Tucker’s problem was different. His hard-hit rate fell and his BABIP stayed low. That combo screams decline (not) fluke.

Here’s how you tell the difference: look at process stats first. Not just results.

Exit velocity. Barrel rate. Walk-strikeout ratio.

If those all dip together, it’s not a slump. It’s a signal.

You’ll find the raw numbers in the Sffarebaseball Statistics archive.

That’s where I check before every draft.

Sffarebaseball Results 2022 proved one thing: ADP is backward-looking. It doesn’t care about your league’s needs.

It only remembers last year’s hot finish.

Don’t draft on memory.

Draft on trends.

Especially when the trends point down.

Trust the data. Not the hype.

Not even yours.

What the 2022 Data Actually Taught Me

I stopped chasing ERA after 2022. It lied to me. Again.

Multi-category contributors beat one-trick sluggers every time. I watched a guy with 15 homers, 15 steals, and a .280 average outscore a 35-HR guy who struck out 180 times and never stole a base. No contest.

Pitcher analysis got real simple: ignore ERA. Look at K-BB% and SIERA. One starter had a 4.75 ERA but a 25% K-BB% and 3.42 SIERA.

He was undervalued. I grabbed him in Round 8. He finished top-12.

You’re probably thinking: “But what about consistency?”

Yeah. Consistency matters. Until it doesn’t.

The data says volatility is fine (if) the underlying skills are there.

Draft for skill, not surface stats. Always.

The 2022 season wasn’t fluke noise. It was confirmation. That’s why I’m already using those same filters for next year’s prep.

Check the Sffarebaseball results 2023 to see how those principles held up.

Sffarebaseball Results 2022 proved it.

What Actually Won Games in 2022

I’ve seen too many managers stare at spreadsheets and miss the point.

You’re not short on data. You’re short on clarity. The Sffarebaseball Results 2022 cuts through the noise.

It shows you why players succeeded (not) just that they did. Was it contact quality? Pitch sequencing?

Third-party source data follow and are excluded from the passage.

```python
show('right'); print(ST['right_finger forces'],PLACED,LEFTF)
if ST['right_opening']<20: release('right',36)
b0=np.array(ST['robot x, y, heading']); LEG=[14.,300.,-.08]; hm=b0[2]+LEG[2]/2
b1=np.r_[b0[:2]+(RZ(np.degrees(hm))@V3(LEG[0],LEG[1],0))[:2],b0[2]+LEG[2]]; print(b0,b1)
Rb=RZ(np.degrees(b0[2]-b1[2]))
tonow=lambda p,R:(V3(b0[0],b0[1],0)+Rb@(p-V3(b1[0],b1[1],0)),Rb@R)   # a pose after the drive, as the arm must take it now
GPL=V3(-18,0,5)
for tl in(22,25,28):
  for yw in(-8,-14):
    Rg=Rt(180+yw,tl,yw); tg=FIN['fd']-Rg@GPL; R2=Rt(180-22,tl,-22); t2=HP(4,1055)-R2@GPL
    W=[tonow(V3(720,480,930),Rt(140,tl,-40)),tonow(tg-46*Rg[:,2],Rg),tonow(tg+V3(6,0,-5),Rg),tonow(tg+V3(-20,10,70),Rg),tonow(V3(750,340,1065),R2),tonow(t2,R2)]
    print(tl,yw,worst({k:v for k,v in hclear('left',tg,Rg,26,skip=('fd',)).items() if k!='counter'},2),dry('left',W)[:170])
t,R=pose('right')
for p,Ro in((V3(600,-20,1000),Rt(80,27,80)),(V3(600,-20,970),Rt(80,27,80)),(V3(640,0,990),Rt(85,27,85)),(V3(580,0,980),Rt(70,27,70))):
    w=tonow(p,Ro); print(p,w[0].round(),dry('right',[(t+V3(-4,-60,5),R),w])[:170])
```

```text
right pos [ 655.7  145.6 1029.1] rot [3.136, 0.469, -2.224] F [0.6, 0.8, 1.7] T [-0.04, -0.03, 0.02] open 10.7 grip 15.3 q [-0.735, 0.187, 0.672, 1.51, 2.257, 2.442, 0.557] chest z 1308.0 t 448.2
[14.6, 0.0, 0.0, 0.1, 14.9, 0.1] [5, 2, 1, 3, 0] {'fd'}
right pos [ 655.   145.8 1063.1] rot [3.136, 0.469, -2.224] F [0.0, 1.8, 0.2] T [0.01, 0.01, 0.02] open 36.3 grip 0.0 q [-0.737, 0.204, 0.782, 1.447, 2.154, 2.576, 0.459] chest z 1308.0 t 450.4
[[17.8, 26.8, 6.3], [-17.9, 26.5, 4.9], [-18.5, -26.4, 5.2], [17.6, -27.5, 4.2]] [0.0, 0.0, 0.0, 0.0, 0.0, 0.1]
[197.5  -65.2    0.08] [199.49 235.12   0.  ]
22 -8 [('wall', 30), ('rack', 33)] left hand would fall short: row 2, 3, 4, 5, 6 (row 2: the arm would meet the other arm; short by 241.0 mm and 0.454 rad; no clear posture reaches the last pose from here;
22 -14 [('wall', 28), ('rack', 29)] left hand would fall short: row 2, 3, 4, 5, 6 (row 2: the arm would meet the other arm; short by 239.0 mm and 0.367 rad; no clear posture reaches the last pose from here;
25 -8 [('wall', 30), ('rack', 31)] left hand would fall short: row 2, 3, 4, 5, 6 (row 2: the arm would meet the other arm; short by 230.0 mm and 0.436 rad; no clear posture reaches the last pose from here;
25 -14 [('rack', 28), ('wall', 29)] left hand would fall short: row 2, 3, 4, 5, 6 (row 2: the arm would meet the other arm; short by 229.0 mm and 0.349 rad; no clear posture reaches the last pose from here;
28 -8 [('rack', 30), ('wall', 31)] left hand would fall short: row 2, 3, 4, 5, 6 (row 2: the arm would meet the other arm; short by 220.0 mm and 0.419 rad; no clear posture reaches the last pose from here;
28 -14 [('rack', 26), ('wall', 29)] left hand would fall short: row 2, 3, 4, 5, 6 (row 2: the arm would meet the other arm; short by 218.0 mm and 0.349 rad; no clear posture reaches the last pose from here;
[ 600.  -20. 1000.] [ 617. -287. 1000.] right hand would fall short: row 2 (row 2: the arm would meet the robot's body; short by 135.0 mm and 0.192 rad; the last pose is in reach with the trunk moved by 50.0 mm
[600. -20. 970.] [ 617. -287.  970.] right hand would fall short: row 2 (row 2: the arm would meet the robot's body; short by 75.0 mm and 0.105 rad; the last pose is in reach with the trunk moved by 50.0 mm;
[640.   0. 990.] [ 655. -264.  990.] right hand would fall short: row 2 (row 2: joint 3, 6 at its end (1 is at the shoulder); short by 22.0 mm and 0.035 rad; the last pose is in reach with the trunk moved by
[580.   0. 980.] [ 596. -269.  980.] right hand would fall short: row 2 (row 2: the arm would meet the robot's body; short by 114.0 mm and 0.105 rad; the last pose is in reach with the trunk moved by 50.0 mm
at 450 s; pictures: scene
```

Defense shifting? You see the cause, not just the box score.

Stats lie when you don’t ask why.

This doesn’t.

You spent all season watching games. Now stop guessing what mattered. Start building your 2023 draft around real skill trends.

Not last year’s rankings.

Your roster isn’t built on averages. It’s built on patterns. And those patterns are right there.

So open the report. Find one player whose 2022 story surprised you. Then ask: does that hold up in 2023?

Do it now.

Before your league holds its first draft.